In the state of Pernambuco, at least 33 people had died as of Saturday afternoon, as rains provoked landslides that wiped away hillside urban neighborhoods, according to the state’s official Twitter account. Another 765 people were forced to leave their homes, at least temporarily, according to the state government.
Authorities in the neighboring state of Alagoas had registered two deaths, according to Brazil’s federal emergency service.
In late December and early January, dozens were killed and tens of thousands displaced when rains hammered Bahia state, also located in northeastern Brazil. At least 18 died in flooding in the southeastern state of Sao Paulo later in January. In February, torrential downpours in the mountains of Rio de Janeiro state killed over 230.
While much of Brazil spent the majority of 2021 in a severe drought, unusually intense rains started to arrive in the final months of the year.
The often-deadly flooding that followed has provoked debate over the potential role of climate change in Brazil’s volatile weather pattern and has focused attention on the nation’s often-haphazard urban planning.
Many of the deaths on Friday and Saturday occurred in Pernambuco state capital Recife.

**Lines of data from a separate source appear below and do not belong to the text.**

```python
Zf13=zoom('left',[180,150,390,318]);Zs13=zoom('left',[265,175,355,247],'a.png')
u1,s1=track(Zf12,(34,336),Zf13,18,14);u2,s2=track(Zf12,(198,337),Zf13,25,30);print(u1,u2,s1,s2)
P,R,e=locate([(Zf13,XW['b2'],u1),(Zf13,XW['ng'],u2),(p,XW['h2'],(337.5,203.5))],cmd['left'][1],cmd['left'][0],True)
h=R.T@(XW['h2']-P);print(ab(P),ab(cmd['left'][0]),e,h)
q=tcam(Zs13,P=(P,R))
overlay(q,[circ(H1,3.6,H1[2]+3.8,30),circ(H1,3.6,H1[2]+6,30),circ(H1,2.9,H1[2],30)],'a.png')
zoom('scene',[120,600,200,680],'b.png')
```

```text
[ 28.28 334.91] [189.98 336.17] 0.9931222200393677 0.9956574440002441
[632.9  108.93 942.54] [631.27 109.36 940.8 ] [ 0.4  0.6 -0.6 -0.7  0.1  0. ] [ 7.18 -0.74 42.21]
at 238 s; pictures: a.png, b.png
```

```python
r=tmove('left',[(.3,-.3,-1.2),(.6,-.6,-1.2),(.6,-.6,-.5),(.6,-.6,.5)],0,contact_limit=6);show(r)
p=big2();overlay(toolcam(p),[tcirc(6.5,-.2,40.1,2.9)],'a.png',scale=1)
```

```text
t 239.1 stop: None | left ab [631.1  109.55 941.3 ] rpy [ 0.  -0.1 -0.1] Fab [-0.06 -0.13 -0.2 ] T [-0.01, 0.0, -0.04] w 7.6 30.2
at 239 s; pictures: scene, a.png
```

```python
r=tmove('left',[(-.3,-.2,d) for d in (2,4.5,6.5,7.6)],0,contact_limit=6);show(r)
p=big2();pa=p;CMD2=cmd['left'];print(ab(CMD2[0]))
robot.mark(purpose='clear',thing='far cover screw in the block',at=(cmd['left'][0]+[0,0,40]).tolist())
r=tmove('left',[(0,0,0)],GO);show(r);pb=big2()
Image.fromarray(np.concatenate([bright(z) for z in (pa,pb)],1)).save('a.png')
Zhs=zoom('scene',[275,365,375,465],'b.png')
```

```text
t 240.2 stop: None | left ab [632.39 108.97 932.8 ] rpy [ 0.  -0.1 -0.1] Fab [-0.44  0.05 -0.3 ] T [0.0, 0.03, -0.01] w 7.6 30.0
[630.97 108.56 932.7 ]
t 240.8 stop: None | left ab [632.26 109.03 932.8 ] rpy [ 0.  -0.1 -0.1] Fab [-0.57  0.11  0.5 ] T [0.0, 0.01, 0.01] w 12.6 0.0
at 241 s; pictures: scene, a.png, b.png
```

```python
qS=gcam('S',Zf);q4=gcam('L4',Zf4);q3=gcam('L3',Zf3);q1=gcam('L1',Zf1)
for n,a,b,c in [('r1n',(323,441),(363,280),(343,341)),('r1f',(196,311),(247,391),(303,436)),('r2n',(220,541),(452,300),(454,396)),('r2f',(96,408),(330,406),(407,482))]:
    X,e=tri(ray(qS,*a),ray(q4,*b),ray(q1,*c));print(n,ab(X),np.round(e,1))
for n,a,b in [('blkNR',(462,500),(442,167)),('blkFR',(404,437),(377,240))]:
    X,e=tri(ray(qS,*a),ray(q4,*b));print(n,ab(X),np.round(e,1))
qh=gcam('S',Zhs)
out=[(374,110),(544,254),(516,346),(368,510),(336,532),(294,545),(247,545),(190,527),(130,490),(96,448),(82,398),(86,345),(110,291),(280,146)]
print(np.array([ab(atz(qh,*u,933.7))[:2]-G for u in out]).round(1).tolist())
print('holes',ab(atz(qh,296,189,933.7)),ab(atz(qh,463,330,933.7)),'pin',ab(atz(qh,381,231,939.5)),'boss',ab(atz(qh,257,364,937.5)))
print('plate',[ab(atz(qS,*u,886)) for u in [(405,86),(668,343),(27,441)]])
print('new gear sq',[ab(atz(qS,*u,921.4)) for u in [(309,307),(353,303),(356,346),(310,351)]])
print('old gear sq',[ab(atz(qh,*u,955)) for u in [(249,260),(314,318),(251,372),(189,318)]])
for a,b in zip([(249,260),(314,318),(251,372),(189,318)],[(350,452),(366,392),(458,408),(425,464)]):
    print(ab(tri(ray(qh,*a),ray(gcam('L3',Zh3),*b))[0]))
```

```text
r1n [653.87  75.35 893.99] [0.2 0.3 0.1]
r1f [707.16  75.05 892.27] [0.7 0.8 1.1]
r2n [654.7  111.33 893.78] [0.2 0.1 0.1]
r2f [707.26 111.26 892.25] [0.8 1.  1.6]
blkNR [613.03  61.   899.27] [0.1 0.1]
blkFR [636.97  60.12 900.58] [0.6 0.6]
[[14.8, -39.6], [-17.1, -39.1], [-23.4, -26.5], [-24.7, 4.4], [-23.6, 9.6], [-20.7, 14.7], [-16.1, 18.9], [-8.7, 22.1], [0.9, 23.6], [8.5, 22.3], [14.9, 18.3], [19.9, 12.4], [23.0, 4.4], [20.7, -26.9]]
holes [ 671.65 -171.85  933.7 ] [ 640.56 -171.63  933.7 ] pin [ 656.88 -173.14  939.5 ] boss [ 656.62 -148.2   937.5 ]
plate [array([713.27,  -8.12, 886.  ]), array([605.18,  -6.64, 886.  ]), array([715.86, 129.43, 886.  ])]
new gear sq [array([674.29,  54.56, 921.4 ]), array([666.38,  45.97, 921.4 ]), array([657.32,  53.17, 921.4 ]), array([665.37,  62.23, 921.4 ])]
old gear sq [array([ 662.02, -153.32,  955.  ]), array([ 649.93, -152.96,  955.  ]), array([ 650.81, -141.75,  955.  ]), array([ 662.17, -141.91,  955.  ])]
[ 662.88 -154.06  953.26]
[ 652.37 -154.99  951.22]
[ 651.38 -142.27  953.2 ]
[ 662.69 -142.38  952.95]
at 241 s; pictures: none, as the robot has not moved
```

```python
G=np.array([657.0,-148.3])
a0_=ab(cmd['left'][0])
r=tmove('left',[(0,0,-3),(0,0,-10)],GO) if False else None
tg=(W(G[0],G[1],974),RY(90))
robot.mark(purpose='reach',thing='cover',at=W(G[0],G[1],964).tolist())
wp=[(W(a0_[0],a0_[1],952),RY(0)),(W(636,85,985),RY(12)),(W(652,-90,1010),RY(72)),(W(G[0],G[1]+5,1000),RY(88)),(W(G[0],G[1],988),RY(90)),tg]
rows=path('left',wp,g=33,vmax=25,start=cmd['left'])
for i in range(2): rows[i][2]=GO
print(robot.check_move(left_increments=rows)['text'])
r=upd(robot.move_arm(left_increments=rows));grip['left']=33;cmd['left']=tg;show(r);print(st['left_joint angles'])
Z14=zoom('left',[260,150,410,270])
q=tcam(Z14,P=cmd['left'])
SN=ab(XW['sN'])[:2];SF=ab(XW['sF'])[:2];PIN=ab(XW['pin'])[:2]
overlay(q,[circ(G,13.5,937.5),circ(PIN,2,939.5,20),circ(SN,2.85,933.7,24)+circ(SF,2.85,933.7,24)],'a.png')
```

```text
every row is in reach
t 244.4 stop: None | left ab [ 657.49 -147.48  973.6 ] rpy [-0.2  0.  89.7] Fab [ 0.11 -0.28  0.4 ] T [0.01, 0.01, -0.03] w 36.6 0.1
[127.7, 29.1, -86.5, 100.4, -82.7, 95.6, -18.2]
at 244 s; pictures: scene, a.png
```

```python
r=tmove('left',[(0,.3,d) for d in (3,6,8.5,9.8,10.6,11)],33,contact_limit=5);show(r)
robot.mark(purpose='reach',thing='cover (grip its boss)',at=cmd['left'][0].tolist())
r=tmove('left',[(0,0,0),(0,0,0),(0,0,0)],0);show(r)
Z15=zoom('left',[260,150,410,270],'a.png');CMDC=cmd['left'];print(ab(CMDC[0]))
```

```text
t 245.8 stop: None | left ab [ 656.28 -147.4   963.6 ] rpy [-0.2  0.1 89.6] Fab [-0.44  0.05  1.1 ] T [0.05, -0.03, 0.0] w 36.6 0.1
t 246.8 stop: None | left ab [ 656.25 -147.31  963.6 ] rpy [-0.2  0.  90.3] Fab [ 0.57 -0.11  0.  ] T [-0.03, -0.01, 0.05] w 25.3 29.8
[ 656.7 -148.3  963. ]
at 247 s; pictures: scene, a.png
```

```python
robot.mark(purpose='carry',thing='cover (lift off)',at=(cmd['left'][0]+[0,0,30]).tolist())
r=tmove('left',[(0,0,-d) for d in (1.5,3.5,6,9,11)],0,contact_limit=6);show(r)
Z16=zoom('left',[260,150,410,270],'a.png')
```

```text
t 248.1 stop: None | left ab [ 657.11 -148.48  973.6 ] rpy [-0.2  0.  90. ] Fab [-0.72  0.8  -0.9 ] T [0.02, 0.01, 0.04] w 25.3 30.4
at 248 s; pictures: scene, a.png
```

As in many urban areas in Brazil, many of Recife’s neighborhoods have been built in locations vulnerable to land and mudslides.
Brazilian President Jair Bolsonaro was putting together a federal task force to send to Pernambuco on Saturday, according to local media.
His main opponent in an October presidential election, leftist Luiz Inacio Lula da Silva, lamented the flooding on Twitter.
“My solidarity to the families in the Recife metropolitan area who are suffering from the strong rains,” he wrote.